Yet the trio reportedly and  tentatively accepted the offer. 

However, as The Post noted, Snyder is blocking the sale, "by attempting to selectively exercise his right of first refusal to buy back minority shares of the team before they’re sold to other parties. While the three minority owners are seeking to sell their 40-percent share in unison, according to these people, Snyder has offered to buy only the 25 percent held by Smith and Rothman, not the 15 percent owned by Schar."

That's the key here: Why? Here are two guesses: 

1. It's possible that Snyder doesn't have the pure capital to buy the remaining 40% and a financing structure to do so might be extra complicated considering the current situation and short-term future. 

We're talking roughly another $500 + million that he would have to front based on the $900 million offer and arrangement for the 25% stake that Snyder is apparently willing to buy and obviously a minimum of $900 million to purchase the entire 40% stake. 

However, a question has to be asked. Would Schar, Rothman and Smith be willing to sell their 40% share to Snyder for the discount price they agreed to with the other group? Probably not. 

2. If Snyder is willing to buy the 25% stake but not Schar's 15% -- that could say one other thing. It seems as if his battle with Schar is way more deeply rooted than it is with Rothman and Smith. 

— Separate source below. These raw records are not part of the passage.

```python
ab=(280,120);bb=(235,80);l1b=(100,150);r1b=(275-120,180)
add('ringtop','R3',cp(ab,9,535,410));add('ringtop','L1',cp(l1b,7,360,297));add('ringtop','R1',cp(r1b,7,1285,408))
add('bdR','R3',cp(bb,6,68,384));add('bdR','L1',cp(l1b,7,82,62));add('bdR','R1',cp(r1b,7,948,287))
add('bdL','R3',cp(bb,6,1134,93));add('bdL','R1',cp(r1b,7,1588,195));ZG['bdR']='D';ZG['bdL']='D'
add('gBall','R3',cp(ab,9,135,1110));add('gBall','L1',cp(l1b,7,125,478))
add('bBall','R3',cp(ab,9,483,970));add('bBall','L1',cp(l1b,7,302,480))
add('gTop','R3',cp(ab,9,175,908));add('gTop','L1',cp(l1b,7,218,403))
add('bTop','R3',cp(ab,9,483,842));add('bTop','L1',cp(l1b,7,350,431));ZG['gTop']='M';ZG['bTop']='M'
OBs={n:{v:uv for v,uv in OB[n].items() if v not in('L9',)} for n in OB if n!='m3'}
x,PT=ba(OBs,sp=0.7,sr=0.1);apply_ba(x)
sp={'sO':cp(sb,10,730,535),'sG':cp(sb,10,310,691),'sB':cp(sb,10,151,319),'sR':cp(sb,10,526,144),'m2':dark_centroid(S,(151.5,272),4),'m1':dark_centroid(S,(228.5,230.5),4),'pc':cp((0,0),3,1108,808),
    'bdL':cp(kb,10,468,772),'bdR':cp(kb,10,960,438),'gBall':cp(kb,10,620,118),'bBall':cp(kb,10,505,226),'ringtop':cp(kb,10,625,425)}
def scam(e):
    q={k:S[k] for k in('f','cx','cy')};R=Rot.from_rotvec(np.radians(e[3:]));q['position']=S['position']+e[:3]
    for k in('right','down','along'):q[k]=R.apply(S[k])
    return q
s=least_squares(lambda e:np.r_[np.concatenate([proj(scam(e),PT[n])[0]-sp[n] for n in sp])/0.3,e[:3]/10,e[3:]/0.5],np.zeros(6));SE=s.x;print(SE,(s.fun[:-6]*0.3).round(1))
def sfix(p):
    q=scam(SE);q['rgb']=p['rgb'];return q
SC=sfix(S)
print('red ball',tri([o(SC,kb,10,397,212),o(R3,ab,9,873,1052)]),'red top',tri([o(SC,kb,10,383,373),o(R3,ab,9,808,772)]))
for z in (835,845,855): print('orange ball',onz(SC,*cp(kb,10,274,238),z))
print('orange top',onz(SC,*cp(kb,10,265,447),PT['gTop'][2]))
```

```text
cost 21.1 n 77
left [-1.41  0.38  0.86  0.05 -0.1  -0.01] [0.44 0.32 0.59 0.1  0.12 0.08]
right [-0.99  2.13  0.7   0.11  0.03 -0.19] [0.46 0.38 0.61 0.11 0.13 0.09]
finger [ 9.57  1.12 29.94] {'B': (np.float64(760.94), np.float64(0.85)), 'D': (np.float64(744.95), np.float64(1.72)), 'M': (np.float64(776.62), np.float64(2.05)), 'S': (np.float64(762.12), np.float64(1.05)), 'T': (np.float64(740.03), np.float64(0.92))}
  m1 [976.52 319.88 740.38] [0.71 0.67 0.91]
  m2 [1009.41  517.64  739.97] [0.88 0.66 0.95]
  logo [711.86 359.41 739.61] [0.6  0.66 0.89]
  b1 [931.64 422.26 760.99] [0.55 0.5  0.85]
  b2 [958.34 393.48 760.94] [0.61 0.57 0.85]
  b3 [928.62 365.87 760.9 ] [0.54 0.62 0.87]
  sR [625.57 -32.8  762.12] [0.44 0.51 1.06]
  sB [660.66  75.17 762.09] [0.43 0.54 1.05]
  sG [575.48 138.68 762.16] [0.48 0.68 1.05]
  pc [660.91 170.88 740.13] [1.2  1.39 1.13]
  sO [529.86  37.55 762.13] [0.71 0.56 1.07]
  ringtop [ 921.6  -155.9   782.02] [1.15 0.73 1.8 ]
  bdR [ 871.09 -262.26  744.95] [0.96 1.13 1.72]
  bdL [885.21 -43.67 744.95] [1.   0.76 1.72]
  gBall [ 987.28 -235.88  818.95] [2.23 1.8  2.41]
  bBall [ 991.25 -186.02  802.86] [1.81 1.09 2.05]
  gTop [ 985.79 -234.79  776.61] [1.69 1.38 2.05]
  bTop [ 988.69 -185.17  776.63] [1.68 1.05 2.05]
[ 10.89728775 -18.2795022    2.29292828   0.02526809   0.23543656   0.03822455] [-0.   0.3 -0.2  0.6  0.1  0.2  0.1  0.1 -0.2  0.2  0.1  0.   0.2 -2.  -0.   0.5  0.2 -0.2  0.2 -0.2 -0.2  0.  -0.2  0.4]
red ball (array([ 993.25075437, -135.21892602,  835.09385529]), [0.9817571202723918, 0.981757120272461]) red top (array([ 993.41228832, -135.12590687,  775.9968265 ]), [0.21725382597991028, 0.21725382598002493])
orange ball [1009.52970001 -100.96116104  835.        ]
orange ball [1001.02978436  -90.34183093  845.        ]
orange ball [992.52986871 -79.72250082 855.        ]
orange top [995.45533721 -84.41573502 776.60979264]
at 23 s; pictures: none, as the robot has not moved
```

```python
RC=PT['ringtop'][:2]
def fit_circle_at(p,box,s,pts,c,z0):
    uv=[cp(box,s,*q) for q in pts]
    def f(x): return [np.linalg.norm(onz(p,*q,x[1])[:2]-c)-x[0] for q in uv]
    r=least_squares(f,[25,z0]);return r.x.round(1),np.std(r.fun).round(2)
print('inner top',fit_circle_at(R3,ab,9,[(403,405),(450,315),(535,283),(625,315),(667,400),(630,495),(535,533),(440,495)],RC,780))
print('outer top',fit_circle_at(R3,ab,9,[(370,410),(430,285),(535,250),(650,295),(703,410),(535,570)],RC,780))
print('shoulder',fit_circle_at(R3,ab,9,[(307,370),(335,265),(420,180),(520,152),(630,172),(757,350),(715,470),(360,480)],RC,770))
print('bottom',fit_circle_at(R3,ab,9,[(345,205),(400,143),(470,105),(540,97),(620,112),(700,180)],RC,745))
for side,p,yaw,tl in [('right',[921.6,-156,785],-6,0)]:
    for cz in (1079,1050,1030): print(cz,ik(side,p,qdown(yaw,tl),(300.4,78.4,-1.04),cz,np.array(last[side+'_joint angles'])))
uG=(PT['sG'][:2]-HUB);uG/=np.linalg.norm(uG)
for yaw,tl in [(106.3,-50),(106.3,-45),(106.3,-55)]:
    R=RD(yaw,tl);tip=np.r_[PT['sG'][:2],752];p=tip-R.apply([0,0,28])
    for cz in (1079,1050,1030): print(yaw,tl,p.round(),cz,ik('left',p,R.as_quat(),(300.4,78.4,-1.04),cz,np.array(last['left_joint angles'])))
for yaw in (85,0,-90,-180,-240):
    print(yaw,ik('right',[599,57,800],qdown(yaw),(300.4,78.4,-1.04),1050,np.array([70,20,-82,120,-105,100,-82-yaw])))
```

Both sides have launched legal battles against each other and the feud has seemingly become deeply personal with Snyder essentially accusing Schar of financing a takedown of Snyder with the help of former employee, Mary Ellen Blair, and Jessica McCloughan, the wife of former GM, Scot McCloughan.  

The legal battle between two stubborn, rich men has spilled into family with Snyder accusing Schar's family of providing discounted living arrangements for Blair. 

Is it possible that Snyder wants Schar to basically suffer and not get what he wants because he feels he has been the driving force between the leaked rumors and stories that Snyder is suing for? 

Snyder has sued more parties over the last few months than combined wins his football team since 2018.

Apparently, the attempt by the three partners to get a federal court to force Snyder to permit the sale did not sit well with Snyder or the NFL 

That should not be a surprise and if true, it means that the NFL and owners are not happy at all with Snyder or his three partners. Several owners and the league office have been furious with Snyder's operation and what we would term a decay of the franchise over the years. 

Confidentiality issues are holding up the full disclosure of the case but the Post was able to get the information they provided and the The New York Times has other details on the ownership problem, which many fans would suggest is simply a Snyder problem.